Further controversial observations have been reported on the functional role exerted by GPER in the reproductive system, particularly in mouse models. For instance, GPER has been involved in stimulating uterine epithelial proliferation in mice (40). However, GPER knockout mice did not displayed developmental or functional defects in the reproductive organs (81, 82). Moreover, G-1 treatment did not trigger proliferative responses in mammary gland and endometrium in wild-type mice (82).
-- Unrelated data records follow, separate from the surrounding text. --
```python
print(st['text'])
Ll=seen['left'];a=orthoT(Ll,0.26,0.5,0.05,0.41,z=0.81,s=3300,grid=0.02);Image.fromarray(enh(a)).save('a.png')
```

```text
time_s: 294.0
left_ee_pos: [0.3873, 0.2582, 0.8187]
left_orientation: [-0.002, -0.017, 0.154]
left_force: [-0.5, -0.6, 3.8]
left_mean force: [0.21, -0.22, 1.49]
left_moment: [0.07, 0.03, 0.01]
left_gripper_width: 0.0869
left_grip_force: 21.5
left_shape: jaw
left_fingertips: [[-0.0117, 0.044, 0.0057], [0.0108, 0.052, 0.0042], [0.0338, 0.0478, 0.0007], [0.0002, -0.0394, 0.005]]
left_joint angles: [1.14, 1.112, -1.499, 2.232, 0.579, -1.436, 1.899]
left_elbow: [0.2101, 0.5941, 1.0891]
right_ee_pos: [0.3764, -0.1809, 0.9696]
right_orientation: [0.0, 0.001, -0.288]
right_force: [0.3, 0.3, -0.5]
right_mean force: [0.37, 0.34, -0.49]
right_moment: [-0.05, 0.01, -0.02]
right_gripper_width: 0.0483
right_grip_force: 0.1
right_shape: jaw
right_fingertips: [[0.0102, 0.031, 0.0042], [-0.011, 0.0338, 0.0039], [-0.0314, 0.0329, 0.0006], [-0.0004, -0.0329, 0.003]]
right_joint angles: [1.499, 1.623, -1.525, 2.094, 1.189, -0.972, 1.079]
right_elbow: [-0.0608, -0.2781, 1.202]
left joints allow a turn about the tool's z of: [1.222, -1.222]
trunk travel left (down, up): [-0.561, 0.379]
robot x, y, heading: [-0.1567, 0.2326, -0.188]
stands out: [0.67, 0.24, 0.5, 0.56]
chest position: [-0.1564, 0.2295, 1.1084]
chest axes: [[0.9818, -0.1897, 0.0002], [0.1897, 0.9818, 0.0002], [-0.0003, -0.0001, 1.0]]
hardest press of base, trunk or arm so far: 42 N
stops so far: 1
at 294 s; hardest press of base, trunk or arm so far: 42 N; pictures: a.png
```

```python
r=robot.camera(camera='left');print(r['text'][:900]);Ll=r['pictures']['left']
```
Conversely, GPER has been shown to regulate meiotic arrest in oocytes of the Atlantic croaker and zebra fish (83, 84), the proliferative and apoptotic pathways involved in spermatogenesis (44, 85, 86) during male reproductive development, the estrogen-induced stimulation of primordial follicle formation in the hamster ovary (87).

Despite the controversies regarding the role of GPER in breast cancer, the in vitro and in vivo data available as well as the epidemiological studies have ascertained that GPER may act as an estrogen receptor in different pathophysiological responses, including breast cancer. GPER regulation and functions have also been involved in the resistance to tamoxifen in breast tumor patients, thus therapeutic approaches targeting the GPER-mediated signaling may be taken into account in setting innovative pharmacological strategies, in particular to hamper the failure of classical anti-estrogens in breast malignancy. The identification of further molecules targeting both estrogen receptor types is strongly required to effectively reduce breast cancer incidence and recurrence.

The authors declare that the research was conducted in the absence of any commercial or financial relationships that could be construed as a potential conflict of interest.